Fig. S3 Primary (lanes 2–5) and secondary (lanes 7–10) polymerase chain reaction (PCR) products of pooled cDNA libraries in subtracted and nonsubtracted samples of blueberry cultivars Elliott and Jersey after inoculation with Colletotrichum acutatum. These products were used for the construction of DIG probes and for cloning of the subtractive libraries for differential screening.
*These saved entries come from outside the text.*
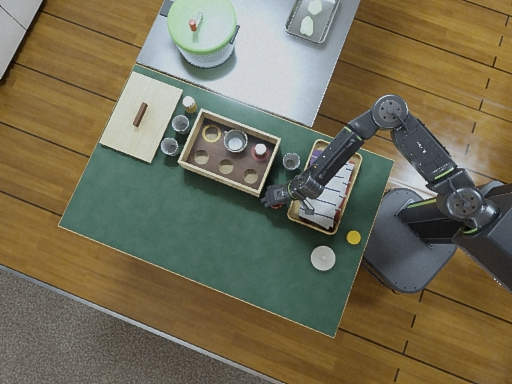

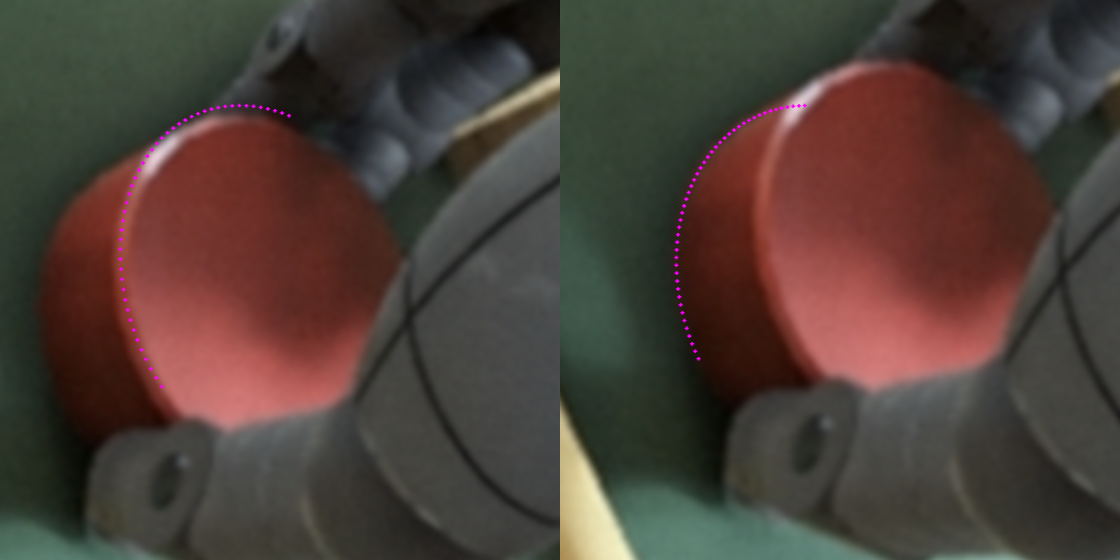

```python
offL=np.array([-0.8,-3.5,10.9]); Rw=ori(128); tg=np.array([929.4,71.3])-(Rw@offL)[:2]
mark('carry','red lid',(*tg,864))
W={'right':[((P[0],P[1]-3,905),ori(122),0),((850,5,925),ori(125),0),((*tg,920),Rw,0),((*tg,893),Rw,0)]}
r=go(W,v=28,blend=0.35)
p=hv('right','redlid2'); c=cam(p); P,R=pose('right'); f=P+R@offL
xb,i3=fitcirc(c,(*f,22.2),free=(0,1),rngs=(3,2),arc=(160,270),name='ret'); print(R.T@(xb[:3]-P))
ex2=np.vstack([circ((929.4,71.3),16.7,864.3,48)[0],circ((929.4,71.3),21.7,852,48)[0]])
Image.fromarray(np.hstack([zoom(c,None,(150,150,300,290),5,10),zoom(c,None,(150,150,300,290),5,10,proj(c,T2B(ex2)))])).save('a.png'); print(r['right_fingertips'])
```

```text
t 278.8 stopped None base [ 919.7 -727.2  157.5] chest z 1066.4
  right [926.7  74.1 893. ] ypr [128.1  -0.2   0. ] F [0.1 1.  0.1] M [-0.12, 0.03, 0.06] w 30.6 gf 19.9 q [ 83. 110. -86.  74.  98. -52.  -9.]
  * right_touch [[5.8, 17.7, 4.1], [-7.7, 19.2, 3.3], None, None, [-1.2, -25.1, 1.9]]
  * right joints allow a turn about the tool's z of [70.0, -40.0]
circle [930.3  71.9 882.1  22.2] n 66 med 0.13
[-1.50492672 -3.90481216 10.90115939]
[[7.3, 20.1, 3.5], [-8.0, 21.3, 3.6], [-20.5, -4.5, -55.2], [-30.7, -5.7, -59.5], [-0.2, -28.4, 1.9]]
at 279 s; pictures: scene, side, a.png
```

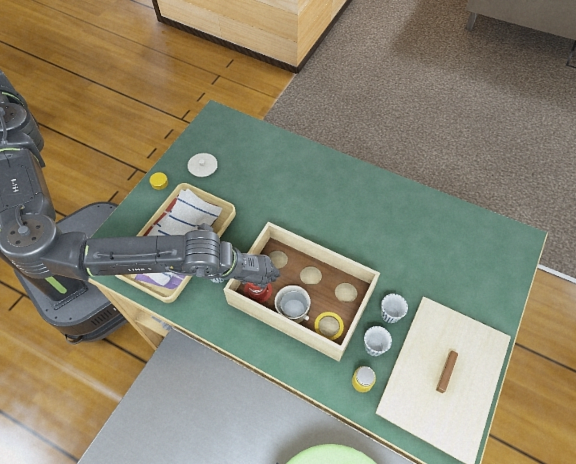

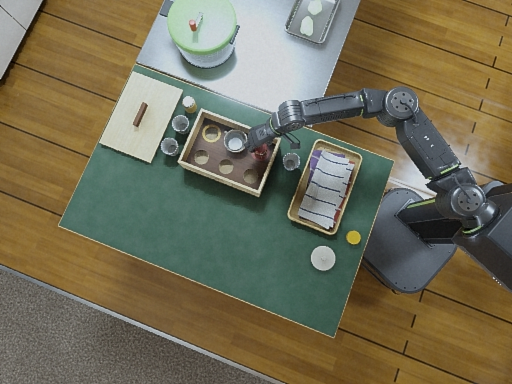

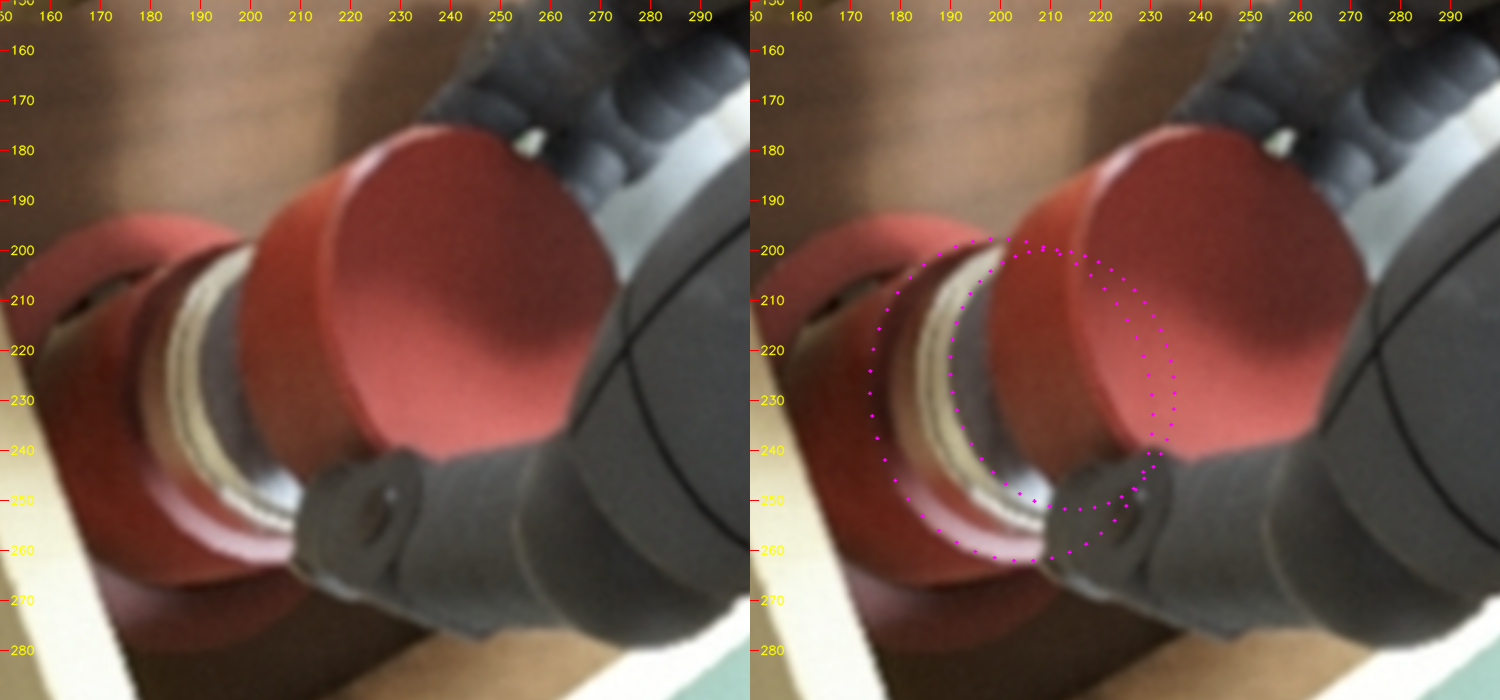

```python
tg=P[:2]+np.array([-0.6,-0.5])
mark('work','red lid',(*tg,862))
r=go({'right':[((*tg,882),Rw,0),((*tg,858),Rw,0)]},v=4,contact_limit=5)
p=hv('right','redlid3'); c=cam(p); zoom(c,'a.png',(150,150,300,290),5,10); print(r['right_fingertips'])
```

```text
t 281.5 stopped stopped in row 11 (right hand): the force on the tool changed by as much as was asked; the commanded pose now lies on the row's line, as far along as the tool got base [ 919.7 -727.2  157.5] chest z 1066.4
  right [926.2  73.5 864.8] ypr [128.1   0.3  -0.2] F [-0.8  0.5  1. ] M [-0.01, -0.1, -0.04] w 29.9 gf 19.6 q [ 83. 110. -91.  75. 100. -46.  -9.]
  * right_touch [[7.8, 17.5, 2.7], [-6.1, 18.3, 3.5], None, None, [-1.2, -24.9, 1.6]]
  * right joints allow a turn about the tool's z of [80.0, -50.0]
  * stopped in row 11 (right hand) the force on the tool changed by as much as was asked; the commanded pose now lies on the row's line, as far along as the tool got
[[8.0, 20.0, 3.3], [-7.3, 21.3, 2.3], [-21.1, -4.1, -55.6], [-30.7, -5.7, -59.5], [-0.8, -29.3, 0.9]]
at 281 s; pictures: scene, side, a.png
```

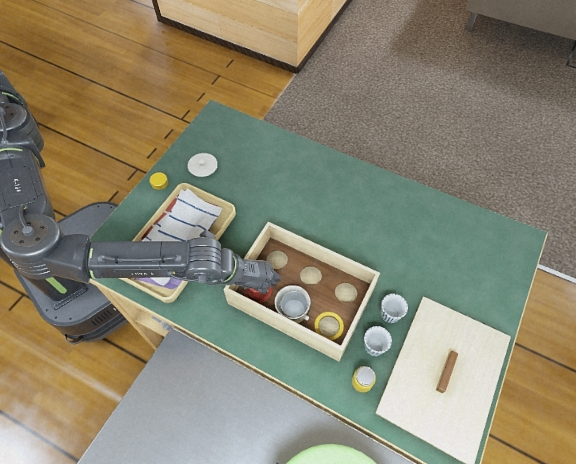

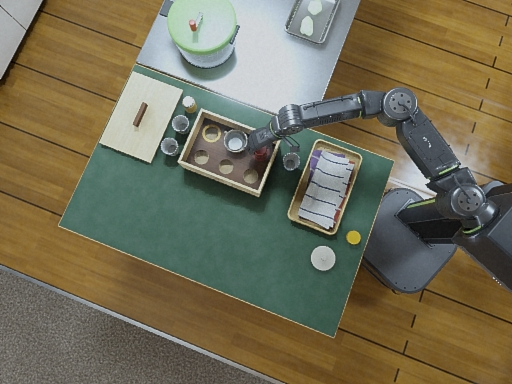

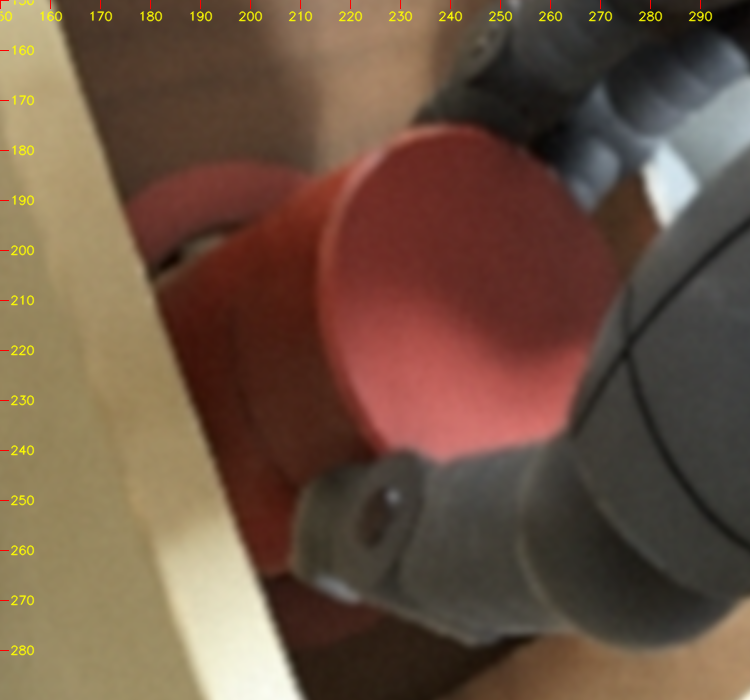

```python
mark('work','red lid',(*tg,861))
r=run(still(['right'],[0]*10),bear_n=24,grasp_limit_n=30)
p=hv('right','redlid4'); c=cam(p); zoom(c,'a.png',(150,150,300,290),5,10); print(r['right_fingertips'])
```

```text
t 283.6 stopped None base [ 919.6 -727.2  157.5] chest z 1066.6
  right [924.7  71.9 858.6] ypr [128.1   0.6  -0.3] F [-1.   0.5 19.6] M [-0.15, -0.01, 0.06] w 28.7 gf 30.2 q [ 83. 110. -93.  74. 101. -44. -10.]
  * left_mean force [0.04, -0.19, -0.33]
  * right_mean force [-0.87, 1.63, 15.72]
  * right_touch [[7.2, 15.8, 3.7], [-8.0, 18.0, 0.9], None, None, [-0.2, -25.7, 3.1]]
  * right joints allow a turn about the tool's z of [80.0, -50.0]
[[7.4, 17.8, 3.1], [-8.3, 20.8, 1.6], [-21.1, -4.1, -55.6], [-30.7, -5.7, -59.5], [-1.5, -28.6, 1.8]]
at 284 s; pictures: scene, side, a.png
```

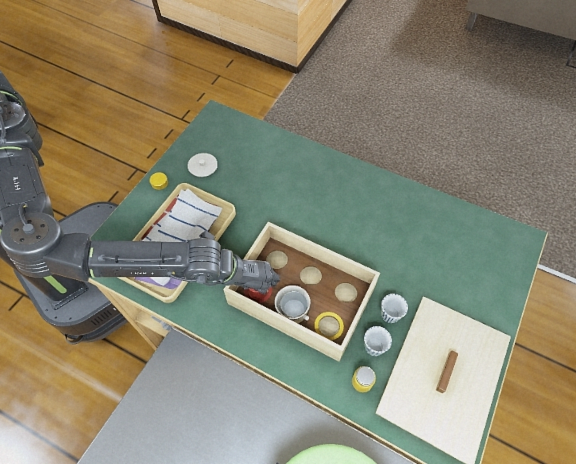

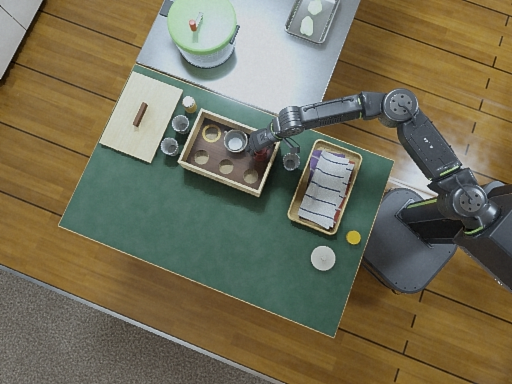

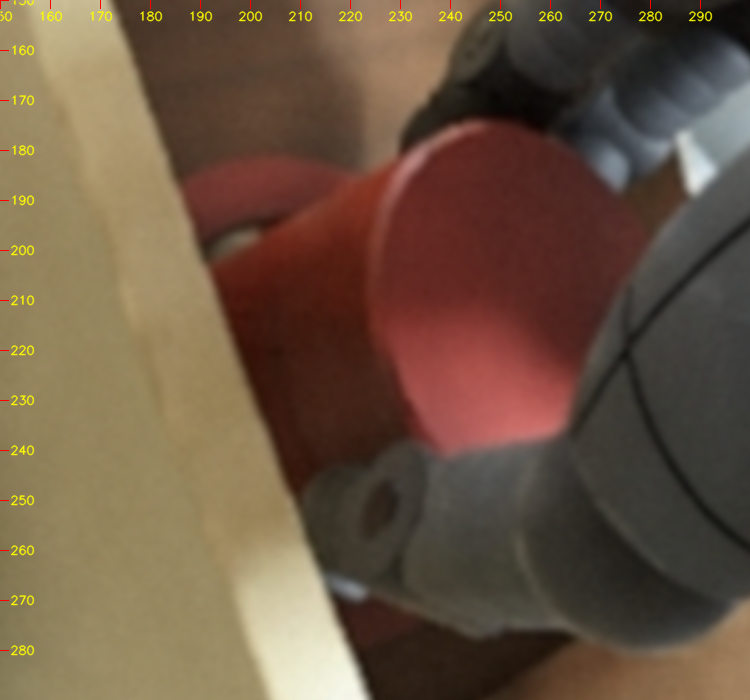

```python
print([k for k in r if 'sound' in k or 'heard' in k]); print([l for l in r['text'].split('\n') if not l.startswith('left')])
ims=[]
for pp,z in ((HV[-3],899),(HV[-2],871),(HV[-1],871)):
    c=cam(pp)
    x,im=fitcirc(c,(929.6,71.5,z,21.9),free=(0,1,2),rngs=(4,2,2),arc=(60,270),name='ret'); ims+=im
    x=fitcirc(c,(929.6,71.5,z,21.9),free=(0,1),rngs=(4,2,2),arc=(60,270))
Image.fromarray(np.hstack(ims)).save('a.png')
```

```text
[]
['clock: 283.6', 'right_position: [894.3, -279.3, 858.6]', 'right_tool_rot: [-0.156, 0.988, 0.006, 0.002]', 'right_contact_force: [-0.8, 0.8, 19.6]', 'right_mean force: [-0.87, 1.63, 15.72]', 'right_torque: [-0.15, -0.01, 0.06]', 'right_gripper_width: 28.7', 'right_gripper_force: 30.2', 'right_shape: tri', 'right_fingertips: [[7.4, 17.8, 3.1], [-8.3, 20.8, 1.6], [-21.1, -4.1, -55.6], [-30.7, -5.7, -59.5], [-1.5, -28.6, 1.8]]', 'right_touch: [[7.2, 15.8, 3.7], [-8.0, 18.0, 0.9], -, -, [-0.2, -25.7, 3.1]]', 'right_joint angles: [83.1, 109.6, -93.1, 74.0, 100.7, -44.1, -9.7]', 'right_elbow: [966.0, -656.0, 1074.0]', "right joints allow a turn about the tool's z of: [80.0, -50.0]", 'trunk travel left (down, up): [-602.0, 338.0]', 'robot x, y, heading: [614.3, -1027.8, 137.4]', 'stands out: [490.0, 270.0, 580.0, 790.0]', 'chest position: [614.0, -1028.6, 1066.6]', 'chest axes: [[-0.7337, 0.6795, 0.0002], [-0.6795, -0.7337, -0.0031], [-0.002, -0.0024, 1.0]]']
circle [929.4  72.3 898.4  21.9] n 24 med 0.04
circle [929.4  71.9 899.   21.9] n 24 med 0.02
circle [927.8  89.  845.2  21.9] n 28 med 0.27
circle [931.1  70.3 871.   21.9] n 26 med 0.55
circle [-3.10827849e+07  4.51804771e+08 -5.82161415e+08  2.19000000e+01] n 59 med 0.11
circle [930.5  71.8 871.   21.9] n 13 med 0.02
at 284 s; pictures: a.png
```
Lanes 1 and 6, 1‐kb+ DNA ladder; lanes 2 and 3, ‘Elliott’ and ‘Jersey’ subtracted primary PCR products, respectively; lanes 4 and 5, ‘Elliott’ and ‘Jersey’ nonsubtracted primary PCR products, respectively; lanes 7 and 8, ‘Elliott’ and ‘Jersey’ subtracted secondary PCR products, respectively; lanes 9 and 10, ‘Elliott’ and ‘Jersey’ nonsubtracted secondary PCR products, respectively.
Table S1 Characteristics and predicted physiological function of differentially expressed sequence tags (ESTs) from ripe fruit of highbush blueberry cultivar Elliott versus cultivar Jersey after inoculation with Colletotrichum acutatum. The hypothetical function is based on homology to sequences in translated nucleotide databases (DDBJ/EMBL/GenBank) using TBLASTX. Some ESTs are probably of fungal origin based on homology with fungal genes.